Lost in the haze between fact and fiction

Casey Affleck and Joaquin Phoenix's mock documentary, "I'm Still Here," now revealed to be an utter fake, is just the latest example of a tsunami of entertainment that is not at all what it seems.

In fact, when you watch movies or TV today, it's hard to decide whether what you're seeing is real, fake or somewhere in the dramatic netherworld in between.

TV is overrun with reality shows, which might be the least accurate genre moniker of all time, since virtually all such shows are shaped, scripted and full of story lines that are just as convoluted (and often just as preposterous) as any soap opera or telenovela.

At the multiplexes this weekend, "I'm Still Here" was joined by "Catfish," a fascinatingly ambiguous documentary by Henry Joost and Ariel Schulman. It's about a wide-eyed young New York photographer — actually one of the director's brothers — who engages in an online romance with a mysterious young woman who turns out to be entirely different from whom she appears to be.

If you spend time on YouTube, you can dip into a nonstop debate over the veracity of found objects there. Remember lonelygirl15, who was supposedly a real video blogger whose family had been involved with secret occult practices, prompting a storm of fan obsession and media fascination — until it was revealed that she was an actress, backed by CAA, performing scripted material for an online dramatic series?

We've been "Punk'd" so many times that nothing is taken at face value anymore.

Our level of disbelief has so thoroughly colored our interaction with art that when "Catfish" was first shown at the Sundance Film Festival earlier this year, it immediately inspired a wave of skeptical catcalls. In the lead was Movieline's Kyle Buchanan, who put up a post debunking the film, saying, "I think the filmmakers knew from the start what they had on their hands, and they baited a mentally unwell woman for almost a year until their film needed a climax."

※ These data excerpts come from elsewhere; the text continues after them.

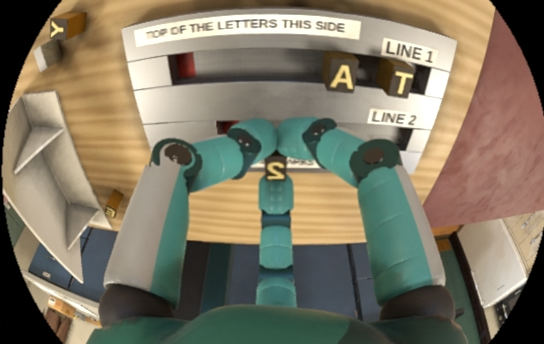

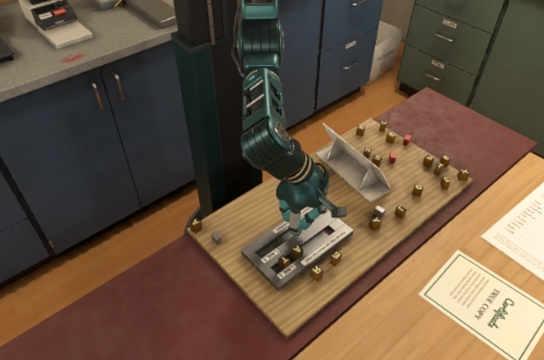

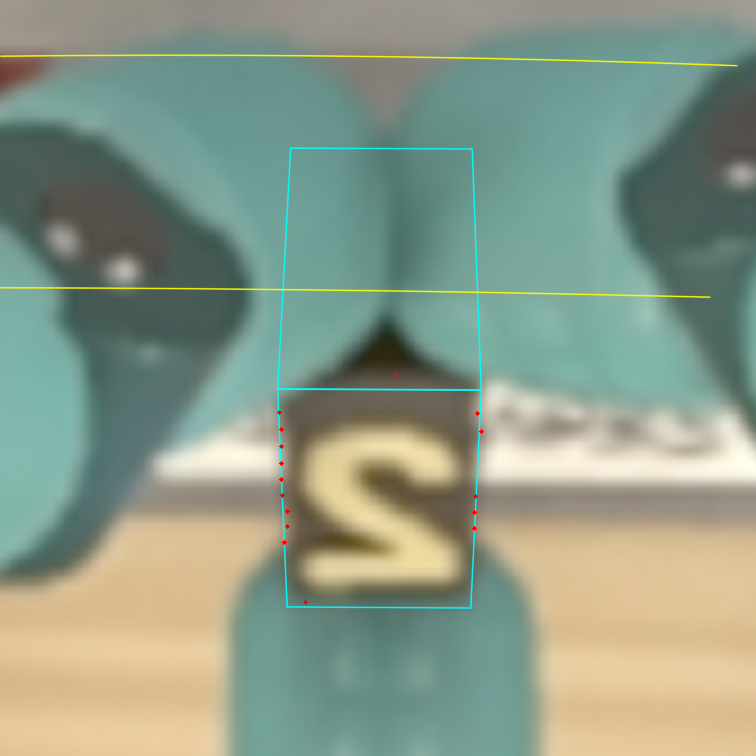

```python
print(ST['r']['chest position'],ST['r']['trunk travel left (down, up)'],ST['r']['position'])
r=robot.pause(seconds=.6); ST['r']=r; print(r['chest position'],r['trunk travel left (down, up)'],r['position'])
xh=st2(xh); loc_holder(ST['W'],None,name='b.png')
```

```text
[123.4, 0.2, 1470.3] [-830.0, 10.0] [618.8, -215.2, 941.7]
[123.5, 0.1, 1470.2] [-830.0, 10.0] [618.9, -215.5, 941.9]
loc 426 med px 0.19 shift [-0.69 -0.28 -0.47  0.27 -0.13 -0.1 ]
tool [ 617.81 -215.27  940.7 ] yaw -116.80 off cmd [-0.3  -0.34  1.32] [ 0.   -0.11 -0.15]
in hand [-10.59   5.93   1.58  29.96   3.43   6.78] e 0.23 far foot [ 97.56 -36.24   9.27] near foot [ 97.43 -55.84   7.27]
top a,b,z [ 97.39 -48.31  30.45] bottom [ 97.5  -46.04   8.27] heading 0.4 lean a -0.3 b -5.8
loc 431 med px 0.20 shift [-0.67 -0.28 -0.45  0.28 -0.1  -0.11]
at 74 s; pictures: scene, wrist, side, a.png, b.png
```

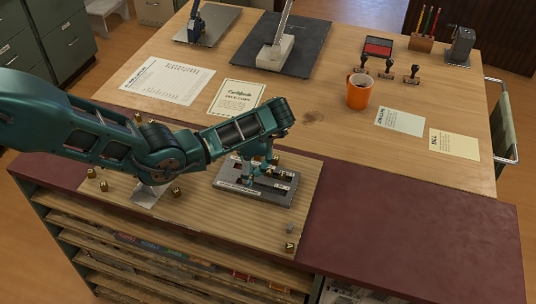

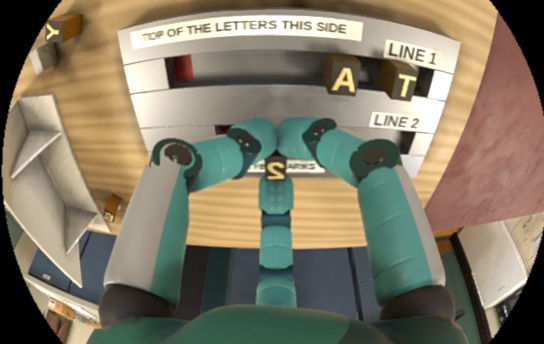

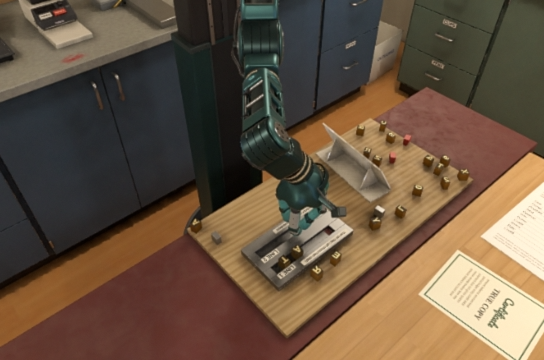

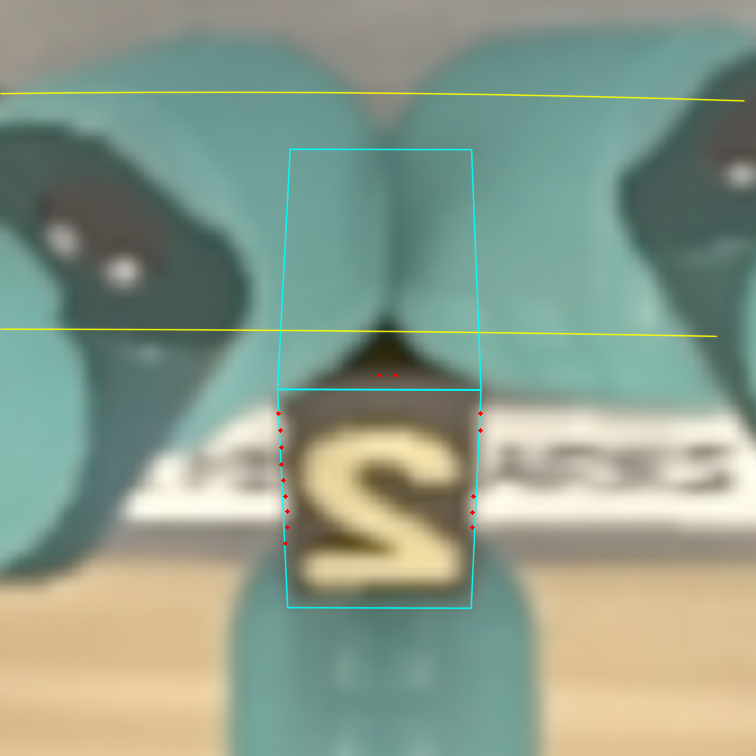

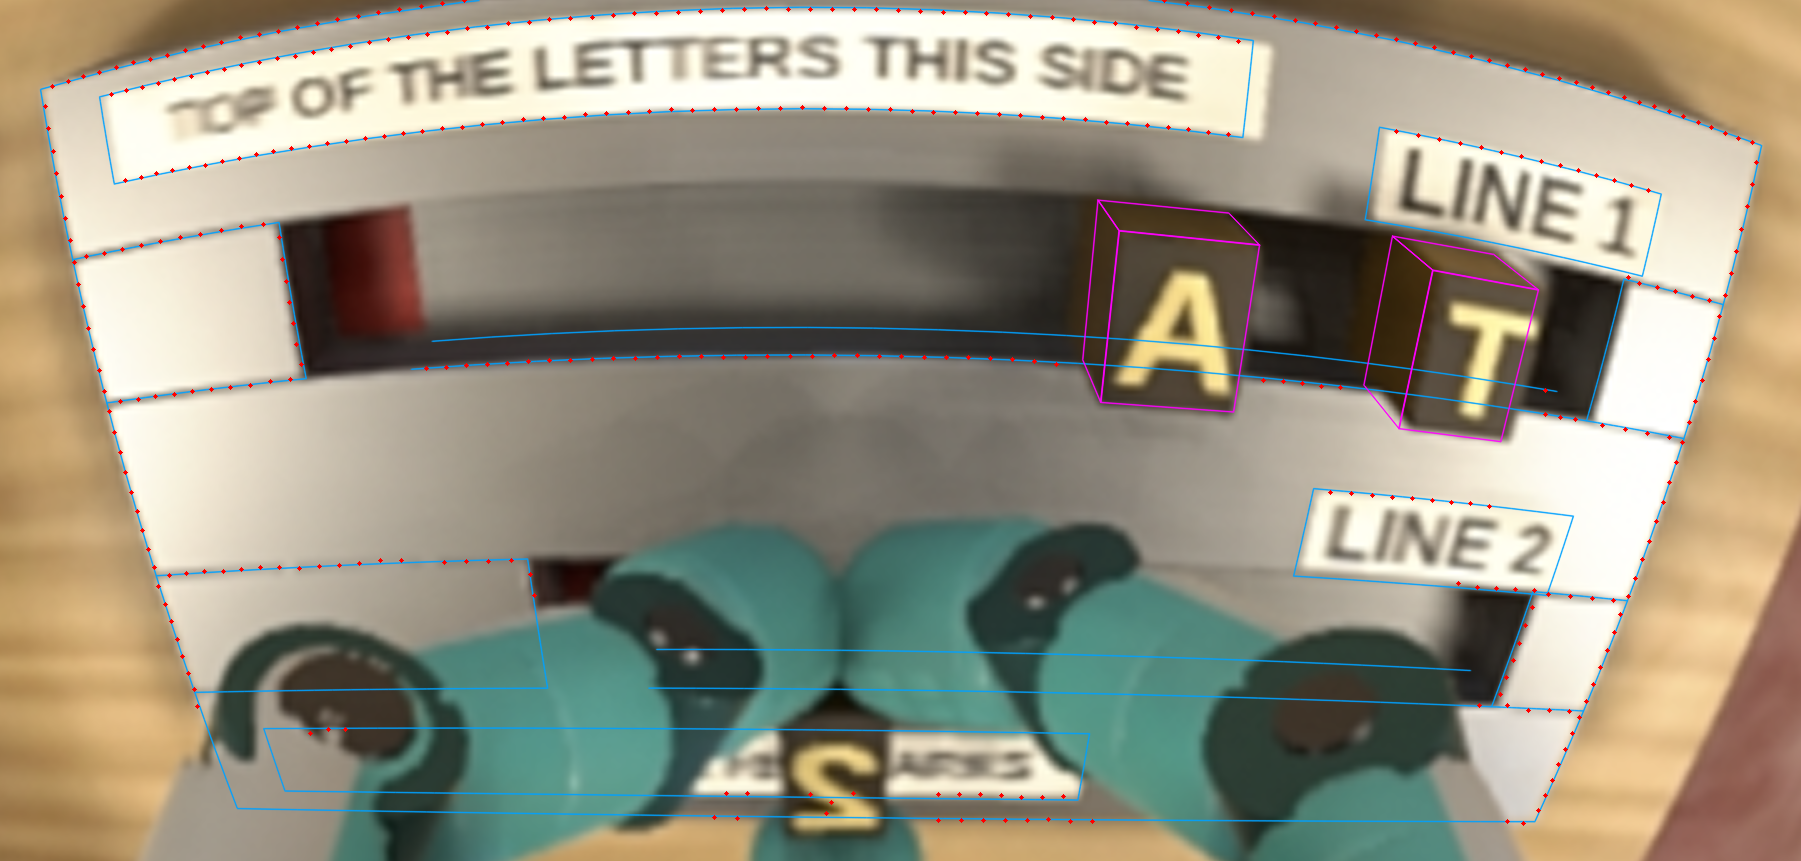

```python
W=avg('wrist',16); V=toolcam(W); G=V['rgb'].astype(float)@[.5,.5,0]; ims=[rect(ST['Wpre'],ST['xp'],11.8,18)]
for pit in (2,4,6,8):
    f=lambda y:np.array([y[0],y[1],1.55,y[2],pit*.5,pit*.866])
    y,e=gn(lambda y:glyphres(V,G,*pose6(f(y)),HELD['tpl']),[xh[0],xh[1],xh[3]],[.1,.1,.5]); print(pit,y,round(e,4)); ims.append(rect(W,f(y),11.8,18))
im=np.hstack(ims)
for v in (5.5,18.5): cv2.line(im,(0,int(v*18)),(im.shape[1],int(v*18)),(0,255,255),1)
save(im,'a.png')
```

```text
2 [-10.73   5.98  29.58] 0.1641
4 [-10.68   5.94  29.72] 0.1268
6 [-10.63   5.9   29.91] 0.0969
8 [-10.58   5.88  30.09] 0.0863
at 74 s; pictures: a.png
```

Even before Affleck admitted that "I'm Still Here" was a hoax, a number of critics were noisily distancing themselves from the film, which purported to show Phoenix, having given up acting for a career as a rapper, doing drugs, hiring hookers, berating his assistants and generally acting like a zonked-out loon. It turned out that critics, having studied actors for a living, were quick to question Phoenix's dramatic motivation.

"Catfish" producer Andrew Jarecki, whose 2003 documentary, "Capturing the Friedmans," was nominated for an Oscar, insists that none of the events in "Catfish" was manufactured in any way. But he isn't surprised by the level of skepticism inspired by much of our new media, especially media involving online experiences.

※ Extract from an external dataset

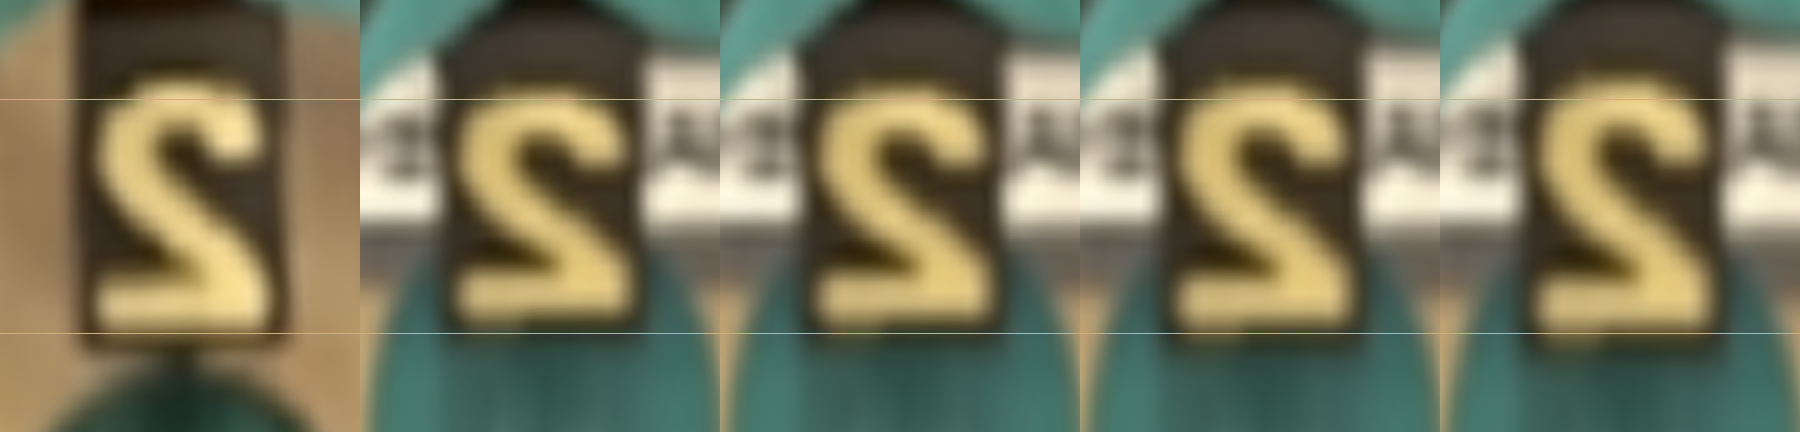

"We're falling into a sketchier, more limited kind of communication than we've ever had before," he explains. "When a 25-year-old friends someone on Facebook, the word 'friend' means something very different, since you may well have friended someone that you've never even met."

He suspects that we've all become so adept at curating our own reality — putting forward the most positive versions of ourselves — that we question everyone else's purported reality. "People are quick to jump to conclusions about what is real and what isn't real because they're a little guilty, since they know that in their own lives, what they're putting up online isn't exactly true."

The key to our reactions seems to have a lot to do with whether we feel we're in on the joke. It was easy to laugh along with "Borat" because those of us in the audience weren't the rubes who were being scammed and made fun of by Sacha Baron Cohen, who repeatedly passed himself off not as an outrageous comic, but as someone making a documentary.

And at first we were fascinated by the saga of the Balloon Boy, when a Colorado couple claimed their son was aboard a helium balloon that was in the air for hours before landing near Denver International Airport. But fascination quickly turned to disgust when it was revealed that the boy had been hiding at home the entire time and, when questioned by Wolf Blitzer on "Larry King Live," he blurted out that the whole thing had been a stunt to spark interest in a reality TV show.

The parents actually served jail time for their role in the fraud. Filmmakers don't have to pay a debt to society for similar transgressions, though I suspect that Phoenix and Affleck will serve some limited sentences in movie jail for their inept attempt to delude moviegoers into believing that "I'm Still Here" was a genuine article. The film has been a spectacular dud at the box office, with a pathetic per-screen average of $953 per theater.

When it comes to entertainment, we in the media are sticklers for attributable facts. When a Hollywood biopic stretches the truth, we are the first to raise a ruckus. But in Hollywood, the truth is seen as being much more elastic, in part because film and TV writers create drama for a living, in part because people in showbiz tell so many white lies every day that the notion of a bigger truth often eludes them.

The lines between artifice and reality have become so hopelessly blurred that very few of us take offense at being manipulated. When it comes to entertainment, we've gotten into the habit of lying back and enjoying it.